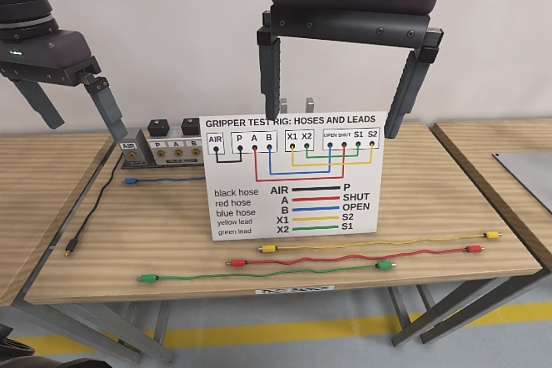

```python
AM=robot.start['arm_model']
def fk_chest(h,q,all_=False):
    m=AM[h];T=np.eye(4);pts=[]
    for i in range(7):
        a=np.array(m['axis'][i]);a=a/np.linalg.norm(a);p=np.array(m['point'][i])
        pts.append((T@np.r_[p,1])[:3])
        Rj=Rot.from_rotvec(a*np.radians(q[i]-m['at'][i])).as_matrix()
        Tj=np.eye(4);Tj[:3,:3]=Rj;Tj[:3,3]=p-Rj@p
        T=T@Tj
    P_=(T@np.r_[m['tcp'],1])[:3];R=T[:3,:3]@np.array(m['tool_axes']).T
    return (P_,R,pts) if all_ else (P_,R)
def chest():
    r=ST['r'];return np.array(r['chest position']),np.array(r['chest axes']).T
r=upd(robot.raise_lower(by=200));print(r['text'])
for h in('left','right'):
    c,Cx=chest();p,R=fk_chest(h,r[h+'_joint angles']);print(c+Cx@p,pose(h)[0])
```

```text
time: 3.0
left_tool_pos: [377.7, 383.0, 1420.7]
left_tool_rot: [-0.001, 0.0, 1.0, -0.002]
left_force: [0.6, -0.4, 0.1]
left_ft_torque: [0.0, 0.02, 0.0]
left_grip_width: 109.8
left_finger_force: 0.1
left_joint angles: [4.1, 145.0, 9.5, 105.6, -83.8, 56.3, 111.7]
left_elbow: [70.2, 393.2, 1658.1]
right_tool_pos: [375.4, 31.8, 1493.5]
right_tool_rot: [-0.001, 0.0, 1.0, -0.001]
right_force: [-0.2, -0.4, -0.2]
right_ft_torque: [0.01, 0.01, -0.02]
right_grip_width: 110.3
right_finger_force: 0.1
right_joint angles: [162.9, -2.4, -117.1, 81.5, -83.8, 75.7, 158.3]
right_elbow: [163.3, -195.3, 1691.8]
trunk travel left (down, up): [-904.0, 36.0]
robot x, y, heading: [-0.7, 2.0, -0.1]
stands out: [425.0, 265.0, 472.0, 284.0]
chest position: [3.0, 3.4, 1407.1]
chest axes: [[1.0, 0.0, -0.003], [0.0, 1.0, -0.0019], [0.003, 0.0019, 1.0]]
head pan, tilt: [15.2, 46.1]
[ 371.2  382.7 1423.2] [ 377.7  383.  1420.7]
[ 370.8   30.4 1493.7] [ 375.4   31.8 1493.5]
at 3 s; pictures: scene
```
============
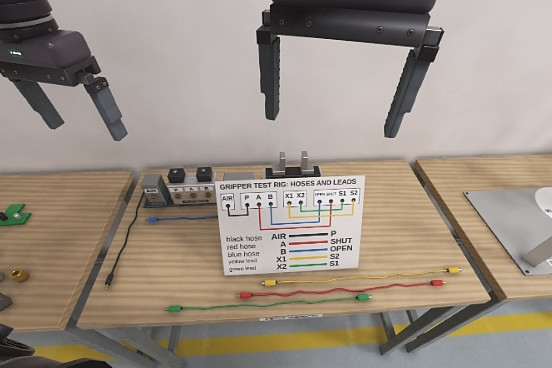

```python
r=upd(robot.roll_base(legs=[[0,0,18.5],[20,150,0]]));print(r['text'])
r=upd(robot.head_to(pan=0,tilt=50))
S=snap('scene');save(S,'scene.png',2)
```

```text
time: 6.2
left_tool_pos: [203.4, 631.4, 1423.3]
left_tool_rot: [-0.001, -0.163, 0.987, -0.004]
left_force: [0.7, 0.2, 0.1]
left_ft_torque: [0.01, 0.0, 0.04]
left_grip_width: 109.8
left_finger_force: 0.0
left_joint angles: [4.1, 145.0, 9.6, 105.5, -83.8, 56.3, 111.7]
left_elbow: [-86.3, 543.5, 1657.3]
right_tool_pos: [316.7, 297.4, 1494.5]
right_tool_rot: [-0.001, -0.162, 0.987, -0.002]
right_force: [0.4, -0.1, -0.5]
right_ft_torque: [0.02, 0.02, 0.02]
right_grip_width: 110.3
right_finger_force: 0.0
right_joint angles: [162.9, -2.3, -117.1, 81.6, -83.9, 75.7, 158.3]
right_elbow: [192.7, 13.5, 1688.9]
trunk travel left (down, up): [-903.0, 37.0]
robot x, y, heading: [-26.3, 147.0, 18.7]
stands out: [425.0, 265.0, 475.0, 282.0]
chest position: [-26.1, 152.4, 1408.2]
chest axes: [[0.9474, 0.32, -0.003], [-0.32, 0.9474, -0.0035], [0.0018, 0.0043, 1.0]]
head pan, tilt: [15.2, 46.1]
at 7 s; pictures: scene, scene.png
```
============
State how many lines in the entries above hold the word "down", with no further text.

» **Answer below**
2